Respecting as the first magistrate in a free government must ever do, the real and deliberate sentiments of the people, their gusts of passion passed over without ruffling the smooth surface of his mind. Trusting to the reflecting good sense of the nation, he had the magnanimity to pursue its real interests in opposition to its temporary prejudices; and in more instances than one, we find him committing his whole popularity to hazard, and pursuing steadily the course dictated by a sense of duty, in opposition to a torrent which would have overwhelmed a man of ordinary firmness.
Those words might have been written about Marshall himself.

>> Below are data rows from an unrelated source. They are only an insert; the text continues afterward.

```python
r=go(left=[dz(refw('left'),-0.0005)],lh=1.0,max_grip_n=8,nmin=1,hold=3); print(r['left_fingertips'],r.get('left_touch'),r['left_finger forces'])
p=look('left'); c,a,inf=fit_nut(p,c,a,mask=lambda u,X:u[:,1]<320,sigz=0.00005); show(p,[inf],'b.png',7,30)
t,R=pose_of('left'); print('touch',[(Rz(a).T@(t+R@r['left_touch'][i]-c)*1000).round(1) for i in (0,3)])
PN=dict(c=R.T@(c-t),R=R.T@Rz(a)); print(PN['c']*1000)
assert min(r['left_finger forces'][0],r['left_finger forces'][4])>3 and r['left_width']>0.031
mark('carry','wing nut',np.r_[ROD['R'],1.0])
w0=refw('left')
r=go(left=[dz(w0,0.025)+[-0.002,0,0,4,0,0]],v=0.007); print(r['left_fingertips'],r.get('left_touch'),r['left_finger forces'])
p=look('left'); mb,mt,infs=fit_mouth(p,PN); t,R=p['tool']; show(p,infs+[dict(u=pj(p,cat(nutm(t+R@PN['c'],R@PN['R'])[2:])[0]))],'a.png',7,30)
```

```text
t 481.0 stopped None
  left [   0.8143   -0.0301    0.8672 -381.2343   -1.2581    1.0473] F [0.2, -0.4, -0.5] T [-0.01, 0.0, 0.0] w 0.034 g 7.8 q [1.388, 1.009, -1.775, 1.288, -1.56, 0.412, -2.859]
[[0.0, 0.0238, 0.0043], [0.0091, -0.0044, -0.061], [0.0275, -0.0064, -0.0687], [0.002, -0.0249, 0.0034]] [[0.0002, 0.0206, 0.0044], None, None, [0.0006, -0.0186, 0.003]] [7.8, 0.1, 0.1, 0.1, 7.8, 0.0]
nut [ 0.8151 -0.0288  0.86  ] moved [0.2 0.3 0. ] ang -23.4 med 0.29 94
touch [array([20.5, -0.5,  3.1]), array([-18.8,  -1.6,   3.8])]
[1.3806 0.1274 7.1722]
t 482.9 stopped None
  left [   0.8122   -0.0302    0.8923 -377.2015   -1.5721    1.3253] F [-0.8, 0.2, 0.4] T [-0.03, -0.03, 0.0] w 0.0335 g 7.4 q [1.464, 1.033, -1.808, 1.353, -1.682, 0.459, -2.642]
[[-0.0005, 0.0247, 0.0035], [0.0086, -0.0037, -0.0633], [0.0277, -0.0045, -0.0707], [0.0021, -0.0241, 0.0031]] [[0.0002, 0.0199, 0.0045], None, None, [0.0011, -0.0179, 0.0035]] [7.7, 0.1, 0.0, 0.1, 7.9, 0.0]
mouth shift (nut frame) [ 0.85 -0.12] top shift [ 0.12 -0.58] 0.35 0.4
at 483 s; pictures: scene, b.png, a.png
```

These are extraordinary achievements that left an enduring mark on the development of American constitutional thought and institutions. That not everything worked out in quite the way Marshall wished was hardly his fault. As previously noted, his accomplishments were all the more remarkable because they were frequently undertaken in the teeth of entrenched and powerful opposition. The Great Chief Justice was not present to sign the Declaration of Independence or the Constitution, but among those who were, few can lay better claim to achieving their noble purposes. We are indebted to Richard Brookhiser for reminding us.